Vendor
Vendor

Reputation: 3

Get an entity with child collection filtered

I have an entity Position that has list of Good

Position
{
public int id { get; set; }
//other properties
public virtual ICollection<Good> Good { get; set; }
}

Good
{
public int id { get; set; }
public string name { get; set; }
public int positionId { get; set; }    
public virtual Position Position { get; set; }
}

So if I have:
Position 1
Good 1, name = "A"
Good 2, name = "A"
Good 3, name = "B"

Position 2
Good 1, name = "A"
Good 2, name = "D"

Position 3
Good 1, name = "C"
Good 2, name = "D"

And search for Good with name = "A", it must return
Position 1
Good 1, name = "A"
Good 2, name = "A"
Position 2
Good 1, name = "A"

In other words - Position entities with List that contains only filtered Good.
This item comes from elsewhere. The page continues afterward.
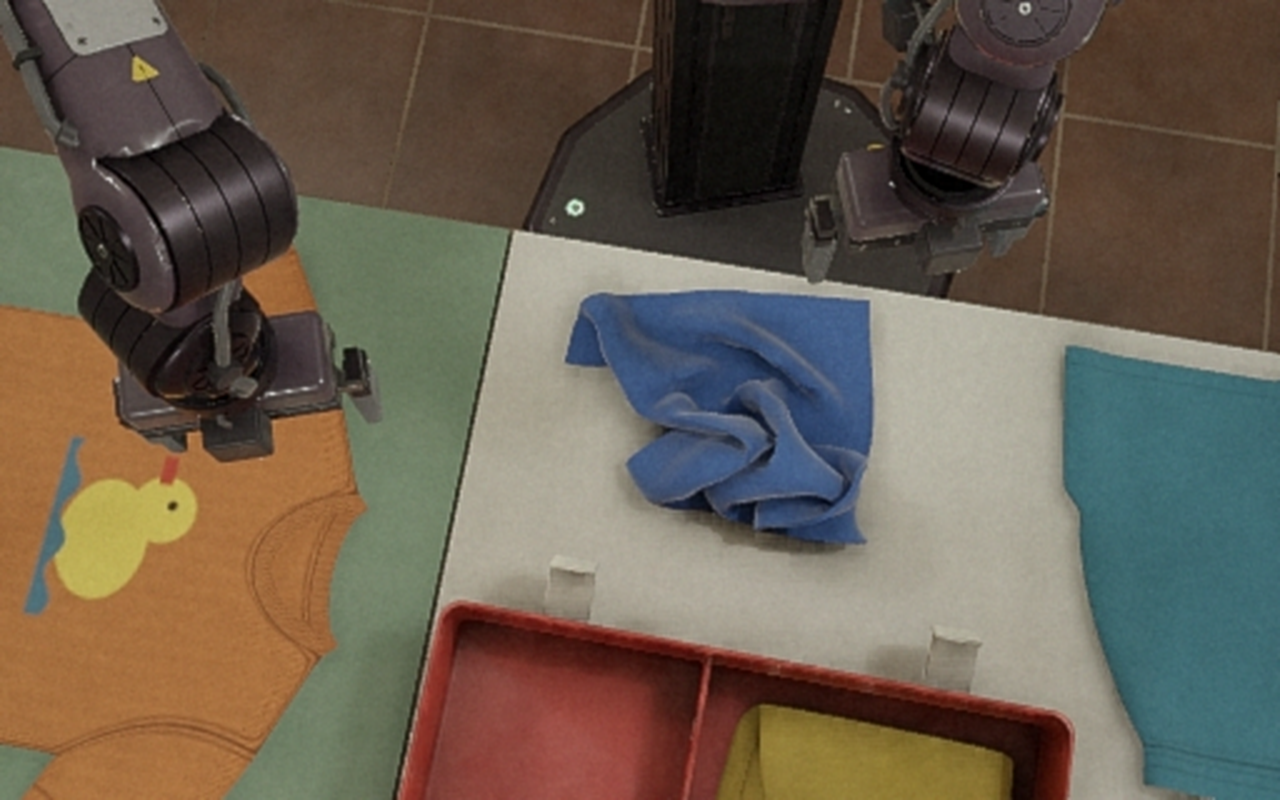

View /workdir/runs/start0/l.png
How can I achieve this with minimum trips to database and minimum records loaded? Any tips are welcome

Upvotes: 0

Views: 112

Answers (3)

Harald Coppoolse
Harald Coppoolse

Reputation: 30512

Well done! I see you use the proper Entity Framework method to model a one-to-many relation between Positions and Good. Every Position has zero or more Goods, and every Good belongs to exactly one Position.
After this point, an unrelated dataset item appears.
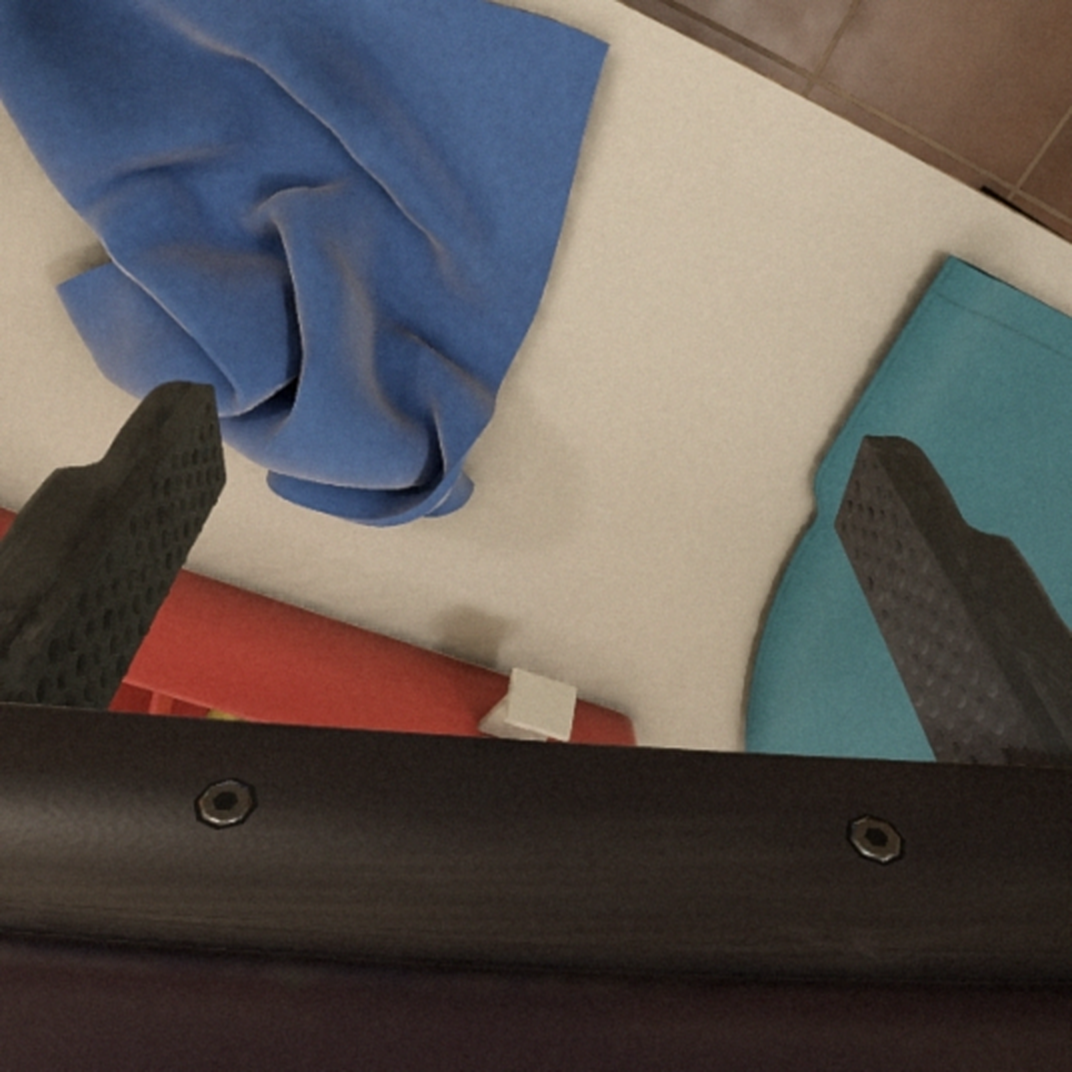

The only advise I would give is to be consistent in your capitalization (PositionId instead of positionId) and use the plurals correctly: a Position has zero or more Goods (not: a Position has zero of more Good). Consistent usage of this makes reading your queries easier, which enhances maintainability. Besides usage of proper capitalization and pluralization minimizes the need for Attributes and Fluent API.

So you want the sequence of all Positions that have at least one Good with Name equals "A", together with all its Goods that have this name.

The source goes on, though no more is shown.